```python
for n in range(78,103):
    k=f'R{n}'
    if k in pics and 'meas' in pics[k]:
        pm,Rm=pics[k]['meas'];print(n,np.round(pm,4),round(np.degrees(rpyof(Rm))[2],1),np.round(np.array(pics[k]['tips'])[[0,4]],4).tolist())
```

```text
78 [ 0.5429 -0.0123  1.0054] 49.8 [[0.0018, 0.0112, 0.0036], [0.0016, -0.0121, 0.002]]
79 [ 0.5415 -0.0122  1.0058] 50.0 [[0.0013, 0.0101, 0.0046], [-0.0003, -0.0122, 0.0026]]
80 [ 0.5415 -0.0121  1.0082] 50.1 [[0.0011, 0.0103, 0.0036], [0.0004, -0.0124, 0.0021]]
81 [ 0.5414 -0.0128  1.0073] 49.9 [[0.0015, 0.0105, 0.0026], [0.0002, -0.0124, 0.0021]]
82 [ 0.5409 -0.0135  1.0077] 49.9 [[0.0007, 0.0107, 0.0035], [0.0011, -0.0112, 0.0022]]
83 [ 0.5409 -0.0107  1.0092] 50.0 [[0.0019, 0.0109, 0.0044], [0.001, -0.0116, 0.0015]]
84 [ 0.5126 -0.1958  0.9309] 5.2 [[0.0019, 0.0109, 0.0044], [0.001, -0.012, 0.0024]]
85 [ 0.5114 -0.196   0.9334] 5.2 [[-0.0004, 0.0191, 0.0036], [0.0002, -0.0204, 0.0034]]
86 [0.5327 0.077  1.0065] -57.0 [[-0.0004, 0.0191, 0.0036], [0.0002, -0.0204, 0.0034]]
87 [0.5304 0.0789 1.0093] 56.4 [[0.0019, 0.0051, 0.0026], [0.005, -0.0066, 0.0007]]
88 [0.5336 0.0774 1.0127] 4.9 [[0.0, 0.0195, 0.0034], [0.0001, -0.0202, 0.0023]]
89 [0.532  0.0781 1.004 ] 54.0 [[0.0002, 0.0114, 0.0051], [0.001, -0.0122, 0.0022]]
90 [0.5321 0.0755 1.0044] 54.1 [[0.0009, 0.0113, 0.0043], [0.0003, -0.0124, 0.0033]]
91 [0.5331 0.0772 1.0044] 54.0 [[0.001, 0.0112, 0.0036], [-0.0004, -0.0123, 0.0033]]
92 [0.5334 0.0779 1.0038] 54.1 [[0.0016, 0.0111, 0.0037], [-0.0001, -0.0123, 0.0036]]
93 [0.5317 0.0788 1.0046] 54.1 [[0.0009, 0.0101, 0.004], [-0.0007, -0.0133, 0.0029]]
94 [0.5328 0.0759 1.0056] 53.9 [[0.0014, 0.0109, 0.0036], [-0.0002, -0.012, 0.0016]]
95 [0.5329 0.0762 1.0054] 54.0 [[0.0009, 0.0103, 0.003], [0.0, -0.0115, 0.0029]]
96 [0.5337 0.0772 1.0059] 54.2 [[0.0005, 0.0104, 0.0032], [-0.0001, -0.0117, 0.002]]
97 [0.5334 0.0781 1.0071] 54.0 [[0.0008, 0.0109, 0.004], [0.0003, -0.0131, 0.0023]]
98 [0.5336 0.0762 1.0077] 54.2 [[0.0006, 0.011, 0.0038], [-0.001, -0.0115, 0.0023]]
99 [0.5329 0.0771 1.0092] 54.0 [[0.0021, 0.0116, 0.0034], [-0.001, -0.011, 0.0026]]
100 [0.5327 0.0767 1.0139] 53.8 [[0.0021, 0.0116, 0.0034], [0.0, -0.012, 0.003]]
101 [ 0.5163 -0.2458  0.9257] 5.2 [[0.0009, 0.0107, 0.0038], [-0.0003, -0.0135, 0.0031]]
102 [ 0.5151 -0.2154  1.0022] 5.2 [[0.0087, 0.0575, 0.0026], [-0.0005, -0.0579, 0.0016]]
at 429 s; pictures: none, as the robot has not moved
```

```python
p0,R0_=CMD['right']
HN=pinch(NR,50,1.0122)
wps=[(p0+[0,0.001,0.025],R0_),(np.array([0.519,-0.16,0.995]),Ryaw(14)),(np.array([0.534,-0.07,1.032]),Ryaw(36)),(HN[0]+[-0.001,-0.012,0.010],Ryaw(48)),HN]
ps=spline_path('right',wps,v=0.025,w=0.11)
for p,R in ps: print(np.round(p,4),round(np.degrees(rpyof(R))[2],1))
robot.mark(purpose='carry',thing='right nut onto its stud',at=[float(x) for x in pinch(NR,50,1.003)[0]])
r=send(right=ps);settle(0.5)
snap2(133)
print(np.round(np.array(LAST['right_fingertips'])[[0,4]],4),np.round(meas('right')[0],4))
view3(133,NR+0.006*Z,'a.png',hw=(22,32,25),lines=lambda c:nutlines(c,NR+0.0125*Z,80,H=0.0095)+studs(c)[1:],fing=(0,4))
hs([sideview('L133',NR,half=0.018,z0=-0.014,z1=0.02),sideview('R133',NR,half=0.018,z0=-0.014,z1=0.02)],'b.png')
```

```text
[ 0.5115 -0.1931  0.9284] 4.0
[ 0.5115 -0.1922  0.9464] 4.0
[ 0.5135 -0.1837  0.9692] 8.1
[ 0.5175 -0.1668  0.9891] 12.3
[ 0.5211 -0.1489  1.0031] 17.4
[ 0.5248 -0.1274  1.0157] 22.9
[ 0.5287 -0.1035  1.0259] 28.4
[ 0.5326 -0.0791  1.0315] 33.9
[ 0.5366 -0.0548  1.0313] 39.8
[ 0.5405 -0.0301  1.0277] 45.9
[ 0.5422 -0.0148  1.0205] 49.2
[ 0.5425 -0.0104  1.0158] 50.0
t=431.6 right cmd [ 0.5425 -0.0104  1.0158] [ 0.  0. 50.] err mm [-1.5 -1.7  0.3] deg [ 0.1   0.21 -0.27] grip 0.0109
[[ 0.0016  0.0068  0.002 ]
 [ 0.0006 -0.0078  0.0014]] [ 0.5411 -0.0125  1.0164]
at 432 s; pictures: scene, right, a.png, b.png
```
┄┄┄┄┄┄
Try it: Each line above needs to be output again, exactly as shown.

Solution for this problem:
```python
for n in range(78,103):
    k=f'R{n}'
    if k in pics and 'meas' in pics[k]:
        pm,Rm=pics[k]['meas'];print(n,np.round(pm,4),round(np.degrees(rpyof(Rm))[2],1),np.round(np.array(pics[k]['tips'])[[0,4]],4).tolist())
```

```text
78 [ 0.5429 -0.0123  1.0054] 49.8 [[0.0018, 0.0112, 0.0036], [0.0016, -0.0121, 0.002]]
79 [ 0.5415 -0.0122  1.0058] 50.0 [[0.0013, 0.0101, 0.0046], [-0.0003, -0.0122, 0.0026]]
80 [ 0.5415 -0.0121  1.0082] 50.1 [[0.0011, 0.0103, 0.0036], [0.0004, -0.0124, 0.0021]]
81 [ 0.5414 -0.0128  1.0073] 49.9 [[0.0015, 0.0105, 0.0026], [0.0002, -0.0124, 0.0021]]
82 [ 0.5409 -0.0135  1.0077] 49.9 [[0.0007, 0.0107, 0.0035], [0.0011, -0.0112, 0.0022]]
83 [ 0.5409 -0.0107  1.0092] 50.0 [[0.0019, 0.0109, 0.0044], [0.001, -0.0116, 0.0015]]
84 [ 0.5126 -0.1958  0.9309] 5.2 [[0.0019, 0.0109, 0.0044], [0.001, -0.012, 0.0024]]
85 [ 0.5114 -0.196   0.9334] 5.2 [[-0.0004, 0.0191, 0.0036], [0.0002, -0.0204, 0.0034]]
86 [0.5327 0.077  1.0065] -57.0 [[-0.0004, 0.0191, 0.0036], [0.0002, -0.0204, 0.0034]]
87 [0.5304 0.0789 1.0093] 56.4 [[0.0019, 0.0051, 0.0026], [0.005, -0.0066, 0.0007]]
88 [0.5336 0.0774 1.0127] 4.9 [[0.0, 0.0195, 0.0034], [0.0001, -0.0202, 0.0023]]
89 [0.532  0.0781 1.004 ] 54.0 [[0.0002, 0.0114, 0.0051], [0.001, -0.0122, 0.0022]]
90 [0.5321 0.0755 1.0044] 54.1 [[0.0009, 0.0113, 0.0043], [0.0003, -0.0124, 0.0033]]
91 [0.5331 0.0772 1.0044] 54.0 [[0.001, 0.0112, 0.0036], [-0.0004, -0.0123, 0.0033]]
92 [0.5334 0.0779 1.0038] 54.1 [[0.0016, 0.0111, 0.0037], [-0.0001, -0.0123, 0.0036]]
93 [0.5317 0.0788 1.0046] 54.1 [[0.0009, 0.0101, 0.004], [-0.0007, -0.0133, 0.0029]]
94 [0.5328 0.0759 1.0056] 53.9 [[0.0014, 0.0109, 0.0036], [-0.0002, -0.012, 0.0016]]
95 [0.5329 0.0762 1.0054] 54.0 [[0.0009, 0.0103, 0.003], [0.0, -0.0115, 0.0029]]
96 [0.5337 0.0772 1.0059] 54.2 [[0.0005, 0.0104, 0.0032], [-0.0001, -0.0117, 0.002]]
97 [0.5334 0.0781 1.0071] 54.0 [[0.0008, 0.0109, 0.004], [0.0003, -0.0131, 0.0023]]
98 [0.5336 0.0762 1.0077] 54.2 [[0.0006, 0.011, 0.0038], [-0.001, -0.0115, 0.0023]]
99 [0.5329 0.0771 1.0092] 54.0 [[0.0021, 0.0116, 0.0034], [-0.001, -0.011, 0.0026]]
100 [0.5327 0.0767 1.0139] 53.8 [[0.0021, 0.0116, 0.0034], [0.0, -0.012, 0.003]]
101 [ 0.5163 -0.2458  0.9257] 5.2 [[0.0009, 0.0107, 0.0038], [-0.0003, -0.0135, 0.0031]]
102 [ 0.5151 -0.2154  1.0022] 5.2 [[0.0087, 0.0575, 0.0026], [-0.0005, -0.0579, 0.0016]]
at 429 s; pictures: none, as the robot has not moved
```

```python
p0,R0_=CMD['right']
HN=pinch(NR,50,1.0122)
wps=[(p0+[0,0.001,0.025],R0_),(np.array([0.519,-0.16,0.995]),Ryaw(14)),(np.array([0.534,-0.07,1.032]),Ryaw(36)),(HN[0]+[-0.001,-0.012,0.010],Ryaw(48)),HN]
ps=spline_path('right',wps,v=0.025,w=0.11)
for p,R in ps: print(np.round(p,4),round(np.degrees(rpyof(R))[2],1))
robot.mark(purpose='carry',thing='right nut onto its stud',at=[float(x) for x in pinch(NR,50,1.003)[0]])
r=send(right=ps);settle(0.5)
snap2(133)
print(np.round(np.array(LAST['right_fingertips'])[[0,4]],4),np.round(meas('right')[0],4))
view3(133,NR+0.006*Z,'a.png',hw=(22,32,25),lines=lambda c:nutlines(c,NR+0.0125*Z,80,H=0.0095)+studs(c)[1:],fing=(0,4))
hs([sideview('L133',NR,half=0.018,z0=-0.014,z1=0.02),sideview('R133',NR,half=0.018,z0=-0.014,z1=0.02)],'b.png')
```

```text
[ 0.5115 -0.1931  0.9284] 4.0
[ 0.5115 -0.1922  0.9464] 4.0
[ 0.5135 -0.1837  0.9692] 8.1
[ 0.5175 -0.1668  0.9891] 12.3
[ 0.5211 -0.1489  1.0031] 17.4
[ 0.5248 -0.1274  1.0157] 22.9
[ 0.5287 -0.1035  1.0259] 28.4
[ 0.5326 -0.0791  1.0315] 33.9
[ 0.5366 -0.0548  1.0313] 39.8
[ 0.5405 -0.0301  1.0277] 45.9
[ 0.5422 -0.0148  1.0205] 49.2
[ 0.5425 -0.0104  1.0158] 50.0
t=431.6 right cmd [ 0.5425 -0.0104  1.0158] [ 0.  0. 50.] err mm [-1.5 -1.7  0.3] deg [ 0.1   0.21 -0.27] grip 0.0109
[[ 0.0016  0.0068  0.002 ]
 [ 0.0006 -0.0078  0.0014]] [ 0.5411 -0.0125  1.0164]
at 432 s; pictures: scene, right, a.png, b.png
```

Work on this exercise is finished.